Von Unteriberg nach Luzern
Mich wundernd über glänzende Schweizerkreuze an neuerstellten Kuhställen, mich wundernd über Ortsflecken, die Namen tragen wie Nügüetli, Höhport und Schmalzgruben, gelange ich mit einem von Kurve zu Kurve sich wiegenden Postauto tiefer und tiefer hinein in die Innereien des Kantons Schwyz, bis nach Unteriberg.

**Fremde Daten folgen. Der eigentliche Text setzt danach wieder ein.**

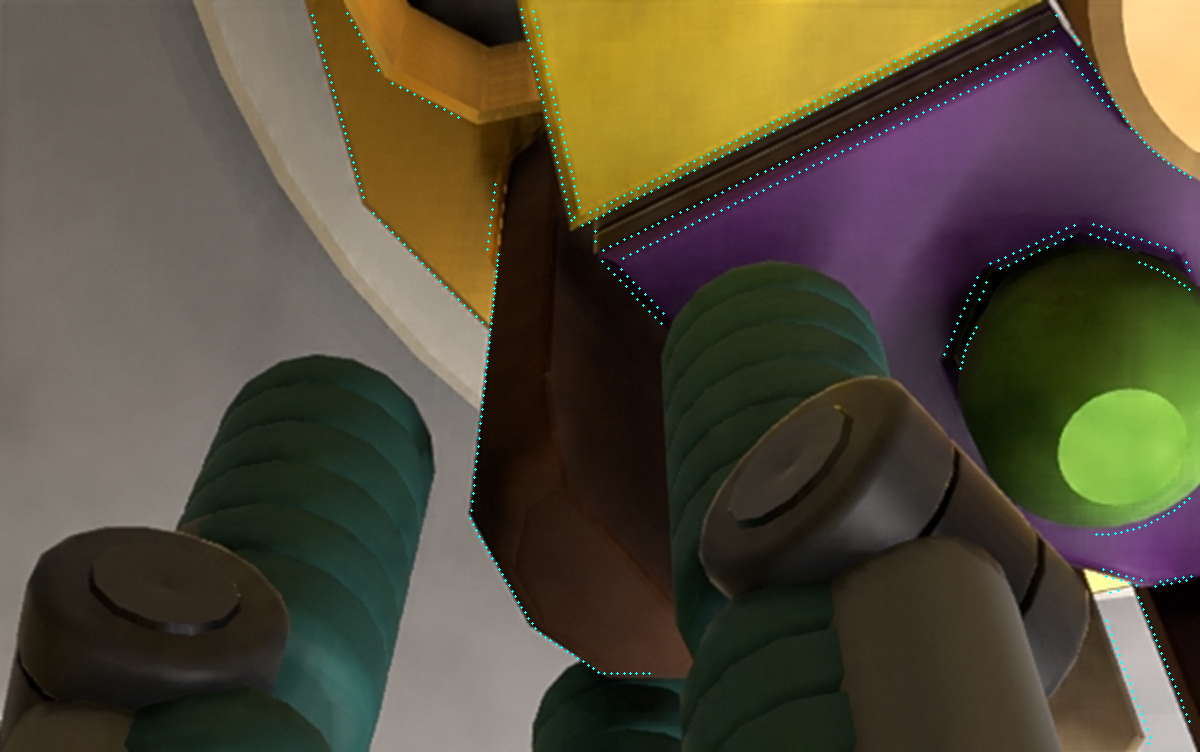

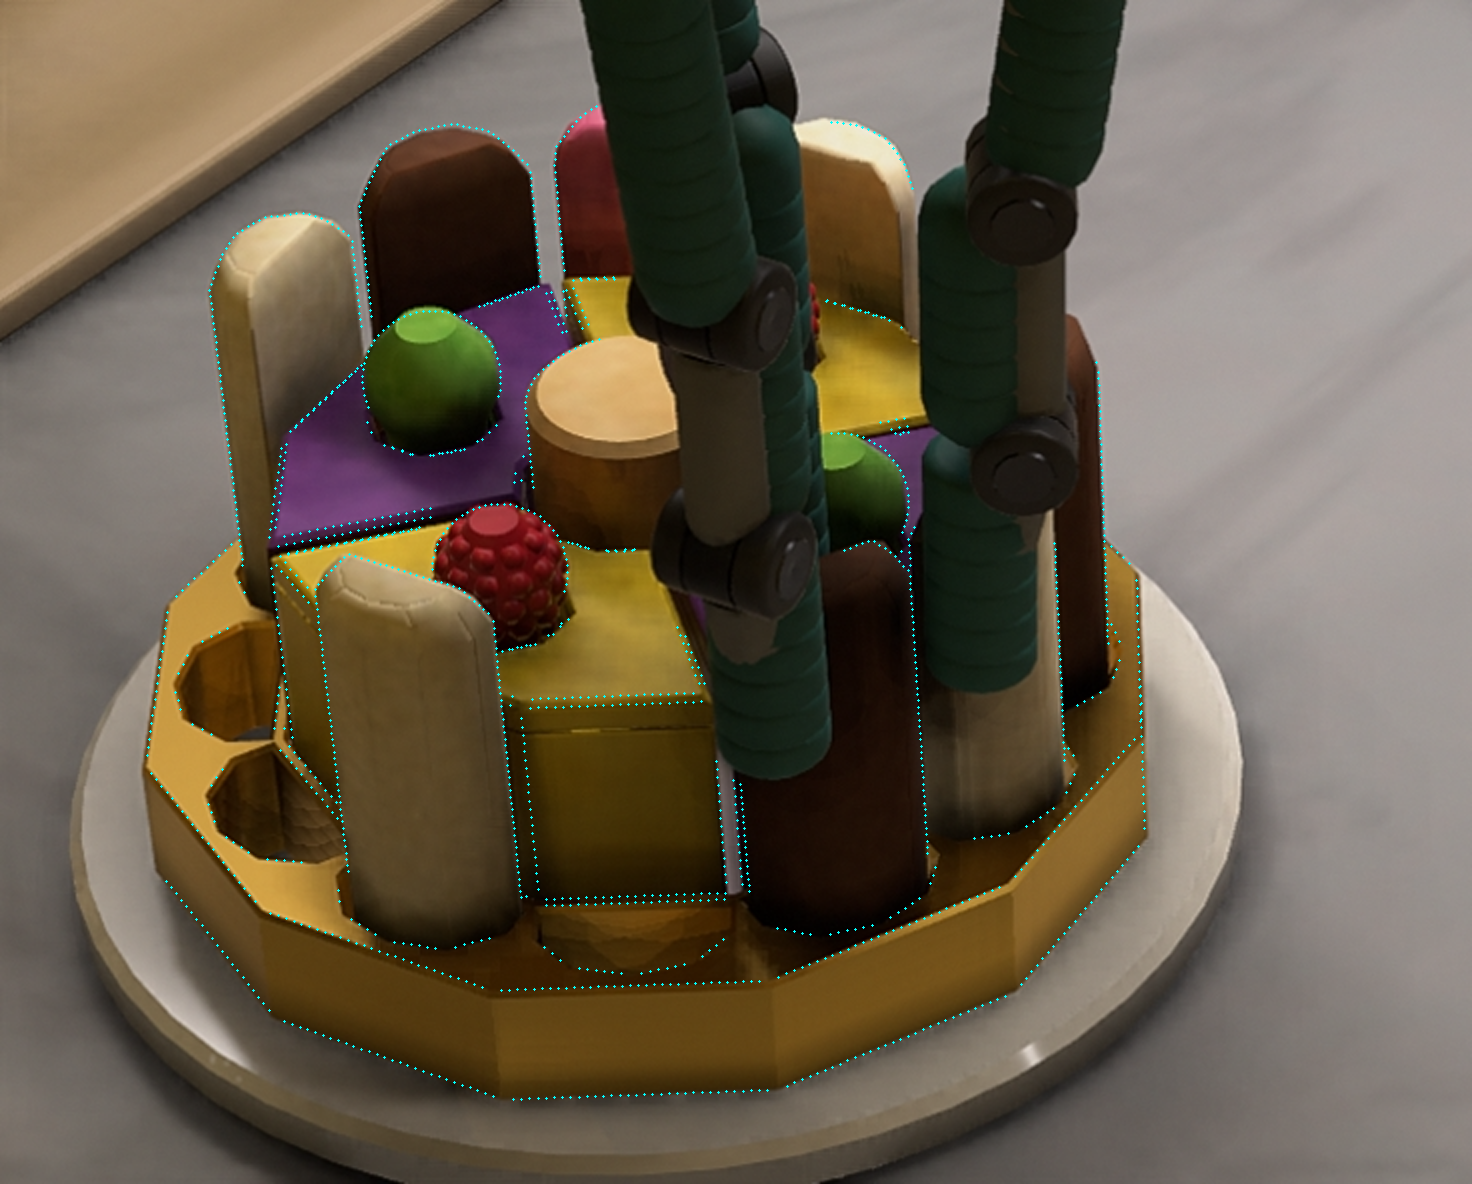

An der hintersten Haltestelle im Dorf steige ich aus und stehe auf einem grossen Platz, der überschwemmt wird von sonntäglicher Leere; es fragt sich, ob Unteriberg auf die nächste Viehschau wartet oder aber auf die Wiederauferstehung Wilhelm Tells. Nur vor dem Gasthaus Horat sitzen drei Männer an dem einzigen dort vorhandenen Tisch; zwei rauchen, einer trinkt, keiner spricht – alle drei duellieren sich mit der Ereignislosigkeit. Bei dem, was der Koch zu dem zwischen zwei handdicken Brotscheiben steckenden Käse serviert, handelt es sich gewiss um die Gurken gewordene Form seines Mitleids; ein Sandwich ohne Fleisch hält er für eine halbe Sache.

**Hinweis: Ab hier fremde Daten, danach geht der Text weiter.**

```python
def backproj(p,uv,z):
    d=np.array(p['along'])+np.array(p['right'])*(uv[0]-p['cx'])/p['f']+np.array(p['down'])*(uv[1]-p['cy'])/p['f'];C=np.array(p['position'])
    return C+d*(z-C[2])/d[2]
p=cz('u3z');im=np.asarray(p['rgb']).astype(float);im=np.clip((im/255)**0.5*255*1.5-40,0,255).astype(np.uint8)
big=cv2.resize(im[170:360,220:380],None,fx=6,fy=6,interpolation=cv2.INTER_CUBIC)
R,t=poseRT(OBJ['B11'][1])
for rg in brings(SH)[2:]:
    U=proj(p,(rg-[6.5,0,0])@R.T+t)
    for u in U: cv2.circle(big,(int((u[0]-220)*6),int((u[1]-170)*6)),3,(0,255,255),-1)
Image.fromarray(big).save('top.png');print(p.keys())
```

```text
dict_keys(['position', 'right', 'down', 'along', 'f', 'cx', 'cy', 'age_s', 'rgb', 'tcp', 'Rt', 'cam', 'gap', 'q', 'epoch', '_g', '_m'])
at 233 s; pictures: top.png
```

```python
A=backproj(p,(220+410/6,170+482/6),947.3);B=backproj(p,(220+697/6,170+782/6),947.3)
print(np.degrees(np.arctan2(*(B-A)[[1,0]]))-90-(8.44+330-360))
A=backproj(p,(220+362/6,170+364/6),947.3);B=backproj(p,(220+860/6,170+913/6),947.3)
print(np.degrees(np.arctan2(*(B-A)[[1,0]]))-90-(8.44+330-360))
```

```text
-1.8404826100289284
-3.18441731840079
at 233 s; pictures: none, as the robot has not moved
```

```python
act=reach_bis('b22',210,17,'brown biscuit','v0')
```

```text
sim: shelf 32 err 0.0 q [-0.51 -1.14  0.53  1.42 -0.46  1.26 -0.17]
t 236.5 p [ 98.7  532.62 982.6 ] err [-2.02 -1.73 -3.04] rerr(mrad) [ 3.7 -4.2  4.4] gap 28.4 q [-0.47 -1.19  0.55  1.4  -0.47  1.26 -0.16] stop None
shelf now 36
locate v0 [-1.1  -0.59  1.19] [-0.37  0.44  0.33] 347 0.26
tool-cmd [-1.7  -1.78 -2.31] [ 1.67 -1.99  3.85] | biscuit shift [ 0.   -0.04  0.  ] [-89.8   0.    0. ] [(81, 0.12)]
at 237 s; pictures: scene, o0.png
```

Bald hole ich mit der befeuchteten Beere des Mittelfingers die letzten Brosamen vom Teller und schwinge mich aufs Rennrad. Das elefantengraue Band der Strasse schlängelt sich durch die von Hochmooren durchzogene Landschaft, und weil mich wieder und wieder batteriebetriebene Velos überholen, denke ich an die Polin, die neu mit mir auf dem Bauernhof arbeitet. Neulich habe ich sie gefragt, welcher Arbeit sie in Polen nachgegangen war. «In Polen Arbeit schwierig», sagte sie. Damit war das Thema für sie erledigt. Ihr könnte ich kaum erklären, wieso in diesem Land so viele sportliche Leute auf einem batteriebetriebenen Fahrrad sitzen. Wollen sie gleich schnell fahren wie zuvor, aber ohne zu schwitzen? Wollen sie die schöne Natur möglichst rasch hinter sich lassen? Abgeschreckt von der magnetischen Wirkung des auch hier unausbleiblichen Passrestaurants gehe ich nahtlos zur Abfahrt über; fast tausend Höhenmeter geht es runter nach Schwyz.
Am Fuss des Rigi, kurz nach Immensee, biege ich in einem Kreisel falsch ab und befinde mich unverhofft bei der legendenumwobenen Hohlen Gasse; ein kurzer, von einem dichten Streifen Wald beschatteter Hohlweg, der, beflügelt von der geistigen Landesverteidigung, 1937 in den «ursprünglichen» Zustand gebracht worden war. Das heisst: die Steinblöcke rechts und links der alten Strasse wurden in die Mitte gerückt, damit der Hohlweg schön eng werde, der alte Asphalt wurde durch Steine ersetzt, um die Stätte historischer wirken zu lassen. Schulklasse um Schulklasse spürt hier seither einem Volkshelden nach, wohlwissend, dass es ihn nicht gegeben hat. In welcher Schweiz lebten wir heute, wenn Tell in der Geschichte Schillers niemanden umgebracht, sondern zum Beispiel die Schokolade oder meinetwegen das Birchermüesli erfunden hätte?
Am Rand der Hohlen Gasse, wo sich fabelhafte Historie und nüchterne Gegenwart die Hand geben, pflücke ich von einem blühenden Gundermann, knabbere die winzigen, zart-süssen Blüten. Ausgleichende Wirkung auf den Stoffwechsel wird dem Gundermann nachgesagt. Das kann ich, heimisch in einem Land, dessen Wohlstand und Geschichte mir immer wieder Rätsel aufgeben, gut gebrauchen. Im Kreisel erwische ich diesmal die richtige Abzweigung nach Luzern; geblendet vom silbernen Vierwaldstätterwasser lasse ich die Kette schnurren.